Deux exemples flagrants en France. Le premier : M. Mélenchon, qui n’a exercé professionnellement que 3 mois dans sa vie, qui a, donc, vécu aux frais du contribuable et n’a connu d’autres systèmes politiques qu’une démocratie bien développée avec un système de redistribution et de sécurité sociale les plus égalitaires au monde. (Il serait nécessaire, d’ailleurs, que tout élu aujourd’hui ait une réelle expérience professionnelle.) M. Mélenchon tient néanmoins à soutenir les populistes du monde entier et à vendre aux « braves gens » en France un « communisme maoïste parfumé de che-guevarisme » ou « une France kibboutz avec un zeste de militarisme »… Il ose même appeler à la révolution aux suites plus qu’incertaines. Mais, a-t-il réellement testé tous ces concepts ? L’énergie qu’il déploie à professer ces mensonges aux Français est sidérante. Sans parler de l’irresponsabilité devant la population, sa logique étant : « Après moi le déluge ! Je m’accroche à mes privilèges, quitte à mener tout le monde vers l’abîme ».
Deuxième exemple : la dynastie Le Pen dont le patriarche a dépensé des millions reçus en héritage contesté pour constituer sa paroisse de « braves gens » qui permettent à la famille depuis plusieurs générations de « perpétuer les bénéfices et fructifier les gains ». Mais qu’attend-on d’eux ?! Transparence et libertés individuelles ? Méritocratie et égalité des chances pour nos enfants ? Protection en cas de difficultés de la vie ? Plus de justice sociale ? Plus d’égalité hommes-femmes ? Arrêt total de la marche du monde ? Construction de la ligne Maginot autour de la France… qui n’aura servi à rien en fin de compte ? A l’approche des européennes, les médias devraient internationaliser leurs plateaux pour avoir une vision plus complète, plus riche du monde et de l’Europe, pour avoir des retours d’expériences différents, pour comparer, mieux comprendre, mieux s’orienter dans les discours des uns et des autres…
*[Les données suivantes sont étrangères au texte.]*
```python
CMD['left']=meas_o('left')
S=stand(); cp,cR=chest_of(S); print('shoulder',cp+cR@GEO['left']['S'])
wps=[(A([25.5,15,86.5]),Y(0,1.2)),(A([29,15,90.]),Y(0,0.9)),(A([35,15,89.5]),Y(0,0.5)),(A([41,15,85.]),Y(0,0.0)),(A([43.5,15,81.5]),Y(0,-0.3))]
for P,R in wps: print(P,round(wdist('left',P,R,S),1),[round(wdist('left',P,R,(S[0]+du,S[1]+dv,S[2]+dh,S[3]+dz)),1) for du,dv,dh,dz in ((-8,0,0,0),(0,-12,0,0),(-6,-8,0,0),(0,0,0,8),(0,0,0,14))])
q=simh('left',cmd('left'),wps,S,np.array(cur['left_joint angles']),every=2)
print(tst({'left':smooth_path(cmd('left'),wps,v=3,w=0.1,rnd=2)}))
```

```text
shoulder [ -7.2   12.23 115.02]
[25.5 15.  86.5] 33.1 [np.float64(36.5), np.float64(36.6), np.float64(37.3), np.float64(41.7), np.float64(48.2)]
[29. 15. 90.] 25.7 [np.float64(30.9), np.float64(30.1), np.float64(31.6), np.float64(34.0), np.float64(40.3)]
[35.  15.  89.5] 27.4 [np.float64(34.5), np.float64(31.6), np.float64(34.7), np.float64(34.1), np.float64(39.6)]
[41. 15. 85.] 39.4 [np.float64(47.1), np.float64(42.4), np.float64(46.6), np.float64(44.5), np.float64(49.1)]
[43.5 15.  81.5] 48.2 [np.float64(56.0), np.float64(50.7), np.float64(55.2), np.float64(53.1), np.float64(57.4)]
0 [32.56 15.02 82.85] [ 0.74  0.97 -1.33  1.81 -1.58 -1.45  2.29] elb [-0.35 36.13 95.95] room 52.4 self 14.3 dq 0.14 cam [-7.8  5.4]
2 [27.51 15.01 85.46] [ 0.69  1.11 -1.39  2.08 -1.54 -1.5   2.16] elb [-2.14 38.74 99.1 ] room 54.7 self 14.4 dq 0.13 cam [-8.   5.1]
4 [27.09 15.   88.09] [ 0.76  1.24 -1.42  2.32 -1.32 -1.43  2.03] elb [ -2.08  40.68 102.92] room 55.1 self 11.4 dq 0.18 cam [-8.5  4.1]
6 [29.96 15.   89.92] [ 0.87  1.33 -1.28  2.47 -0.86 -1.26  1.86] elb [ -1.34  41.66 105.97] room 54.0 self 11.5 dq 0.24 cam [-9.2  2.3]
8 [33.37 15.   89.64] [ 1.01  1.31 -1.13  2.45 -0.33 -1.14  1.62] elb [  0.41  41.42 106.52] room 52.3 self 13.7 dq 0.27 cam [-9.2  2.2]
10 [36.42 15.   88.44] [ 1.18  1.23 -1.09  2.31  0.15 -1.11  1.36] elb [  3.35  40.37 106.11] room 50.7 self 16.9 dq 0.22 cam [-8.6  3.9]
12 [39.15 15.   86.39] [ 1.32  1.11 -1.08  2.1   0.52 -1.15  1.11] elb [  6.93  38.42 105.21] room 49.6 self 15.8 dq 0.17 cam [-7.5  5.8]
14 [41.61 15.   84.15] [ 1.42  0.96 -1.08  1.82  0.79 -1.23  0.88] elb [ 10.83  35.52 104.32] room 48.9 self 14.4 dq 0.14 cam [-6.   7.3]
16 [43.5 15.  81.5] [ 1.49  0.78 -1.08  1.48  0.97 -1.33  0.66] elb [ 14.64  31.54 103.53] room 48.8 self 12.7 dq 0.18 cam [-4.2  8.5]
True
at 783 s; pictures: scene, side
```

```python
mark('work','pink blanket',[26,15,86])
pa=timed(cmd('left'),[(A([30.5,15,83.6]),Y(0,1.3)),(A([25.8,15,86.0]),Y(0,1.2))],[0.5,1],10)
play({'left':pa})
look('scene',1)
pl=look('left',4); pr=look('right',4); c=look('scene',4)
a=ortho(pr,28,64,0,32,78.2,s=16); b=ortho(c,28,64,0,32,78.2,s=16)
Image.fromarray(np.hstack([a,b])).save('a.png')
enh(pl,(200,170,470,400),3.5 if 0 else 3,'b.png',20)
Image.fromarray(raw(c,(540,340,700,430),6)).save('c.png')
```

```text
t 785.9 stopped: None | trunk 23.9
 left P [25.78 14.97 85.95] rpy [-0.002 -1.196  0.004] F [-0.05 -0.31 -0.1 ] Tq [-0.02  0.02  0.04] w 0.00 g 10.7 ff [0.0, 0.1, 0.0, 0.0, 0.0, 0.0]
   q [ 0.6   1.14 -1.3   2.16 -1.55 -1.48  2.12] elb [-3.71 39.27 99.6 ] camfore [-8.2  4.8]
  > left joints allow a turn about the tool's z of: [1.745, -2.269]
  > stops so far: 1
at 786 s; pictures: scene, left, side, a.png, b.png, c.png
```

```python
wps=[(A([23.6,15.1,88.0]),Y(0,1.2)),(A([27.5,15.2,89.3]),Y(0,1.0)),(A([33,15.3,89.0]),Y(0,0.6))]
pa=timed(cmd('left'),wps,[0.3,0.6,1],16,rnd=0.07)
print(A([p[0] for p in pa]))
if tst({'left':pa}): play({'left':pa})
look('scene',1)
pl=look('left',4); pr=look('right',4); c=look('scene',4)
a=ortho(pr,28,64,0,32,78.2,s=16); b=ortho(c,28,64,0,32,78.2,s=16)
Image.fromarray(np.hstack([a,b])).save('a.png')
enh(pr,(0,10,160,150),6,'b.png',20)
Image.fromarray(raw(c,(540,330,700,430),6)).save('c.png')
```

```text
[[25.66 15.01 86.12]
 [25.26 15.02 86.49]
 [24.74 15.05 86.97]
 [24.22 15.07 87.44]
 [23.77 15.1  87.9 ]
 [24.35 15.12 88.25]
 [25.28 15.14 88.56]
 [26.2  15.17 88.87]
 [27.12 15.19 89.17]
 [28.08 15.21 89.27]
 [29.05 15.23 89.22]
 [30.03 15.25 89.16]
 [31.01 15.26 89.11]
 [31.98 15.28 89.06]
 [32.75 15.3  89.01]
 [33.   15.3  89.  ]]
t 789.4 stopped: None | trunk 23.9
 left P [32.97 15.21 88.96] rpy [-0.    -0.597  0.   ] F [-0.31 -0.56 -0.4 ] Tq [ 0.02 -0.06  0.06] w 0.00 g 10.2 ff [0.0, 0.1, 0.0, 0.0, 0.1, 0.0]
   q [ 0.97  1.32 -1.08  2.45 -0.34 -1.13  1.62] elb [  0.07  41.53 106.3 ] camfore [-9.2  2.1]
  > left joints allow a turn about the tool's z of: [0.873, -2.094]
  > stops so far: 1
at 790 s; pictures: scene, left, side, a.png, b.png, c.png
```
Si aujourd’hui les populistes montent à la surface partout dans le monde, ce n’est pas dû aux crises économiques et aux effets de la mondialisation, les études le démontrent. C’est surtout parce qu’il est devenu très facile de professer des mensonges, et de manipuler d’énormes pans de population - et non seulement dans son propre pays - grâce aux technologies digitales. Pour éviter la guerre, le chaos de l’anarchie, la décadence économique et culturelle de l’Europe ou de vaines lignes Maginot, nous devrons mener 3 combats majeurs dans la prochaine décennie : le combat pour démasquer les intérêts personnels populistes vs intérêt général, le combat pour la régulation des réseaux sociaux et d’autres Info Tech au niveau de l’Europe et du monde, enfin le combat pour le sens critique, en « baisse de régime » même dans les pays dits développés et traditionnellement démocratiques. Aux armes, les citoyens de l’Europe ! 26 mai 2019 – Pour une Europe des Européens avertis !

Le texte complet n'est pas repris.